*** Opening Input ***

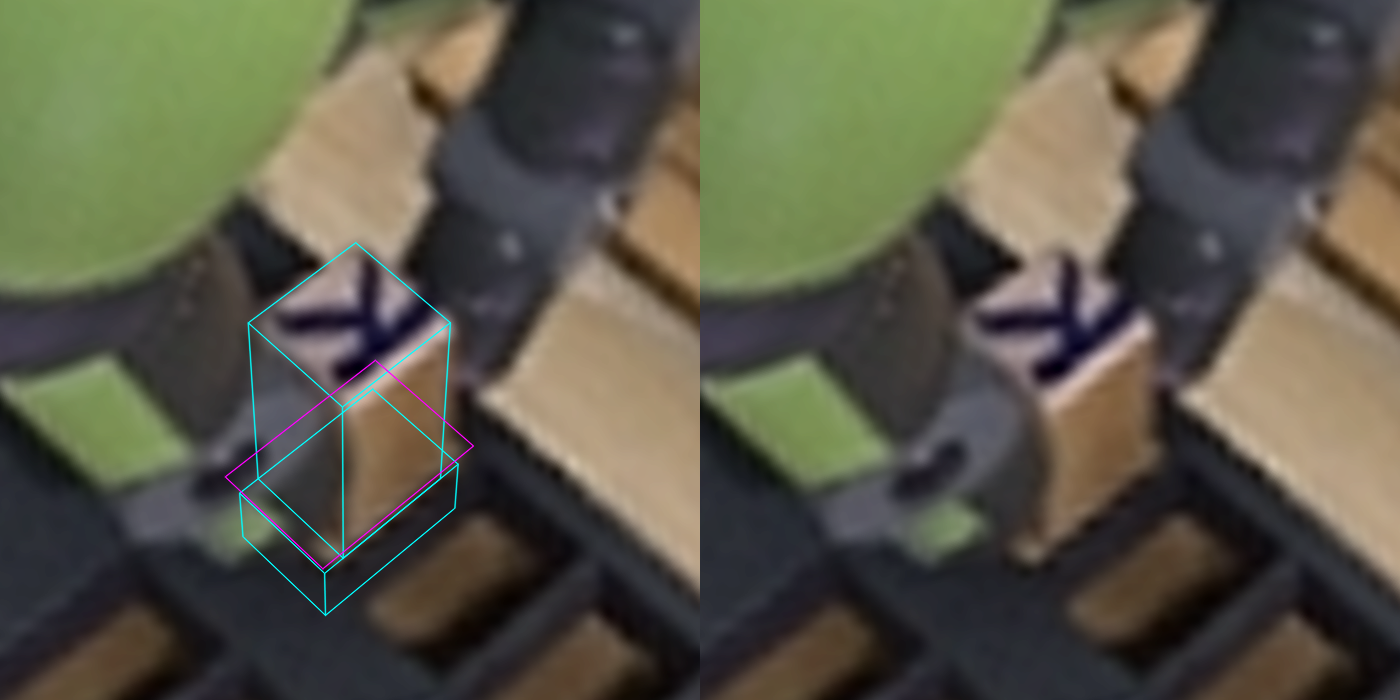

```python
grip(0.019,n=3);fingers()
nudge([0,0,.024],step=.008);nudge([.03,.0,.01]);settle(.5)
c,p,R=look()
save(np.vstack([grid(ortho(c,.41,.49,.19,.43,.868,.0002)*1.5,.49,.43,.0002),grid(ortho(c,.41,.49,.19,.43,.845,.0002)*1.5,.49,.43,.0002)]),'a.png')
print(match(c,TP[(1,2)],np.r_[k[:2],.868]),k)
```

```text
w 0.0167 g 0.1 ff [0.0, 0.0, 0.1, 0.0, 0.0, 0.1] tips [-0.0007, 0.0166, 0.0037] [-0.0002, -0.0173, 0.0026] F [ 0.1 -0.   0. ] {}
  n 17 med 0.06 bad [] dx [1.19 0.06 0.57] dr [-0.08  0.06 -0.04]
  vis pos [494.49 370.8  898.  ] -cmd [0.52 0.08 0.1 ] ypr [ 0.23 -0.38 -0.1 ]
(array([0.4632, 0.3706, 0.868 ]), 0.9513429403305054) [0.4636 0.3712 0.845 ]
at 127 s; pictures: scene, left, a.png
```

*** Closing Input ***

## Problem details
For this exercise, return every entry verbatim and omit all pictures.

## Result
```python
grip(0.019,n=3);fingers()
nudge([0,0,.024],step=.008);nudge([.03,.0,.01]);settle(.5)
c,p,R=look()
save(np.vstack([grid(ortho(c,.41,.49,.19,.43,.868,.0002)*1.5,.49,.43,.0002),grid(ortho(c,.41,.49,.19,.43,.845,.0002)*1.5,.49,.43,.0002)]),'a.png')
print(match(c,TP[(1,2)],np.r_[k[:2],.868]),k)
```

```text
w 0.0167 g 0.1 ff [0.0, 0.0, 0.1, 0.0, 0.0, 0.1] tips [-0.0007, 0.0166, 0.0037] [-0.0002, -0.0173, 0.0026] F [ 0.1 -0.   0. ] {}
  n 17 med 0.06 bad [] dx [1.19 0.06 0.57] dr [-0.08  0.06 -0.04]
  vis pos [494.49 370.8  898.  ] -cmd [0.52 0.08 0.1 ] ypr [ 0.23 -0.38 -0.1 ]
(array([0.4632, 0.3706, 0.868 ]), 0.9513429403305054) [0.4636 0.3712 0.845 ]
at 127 s; pictures: scene, left, a.png
```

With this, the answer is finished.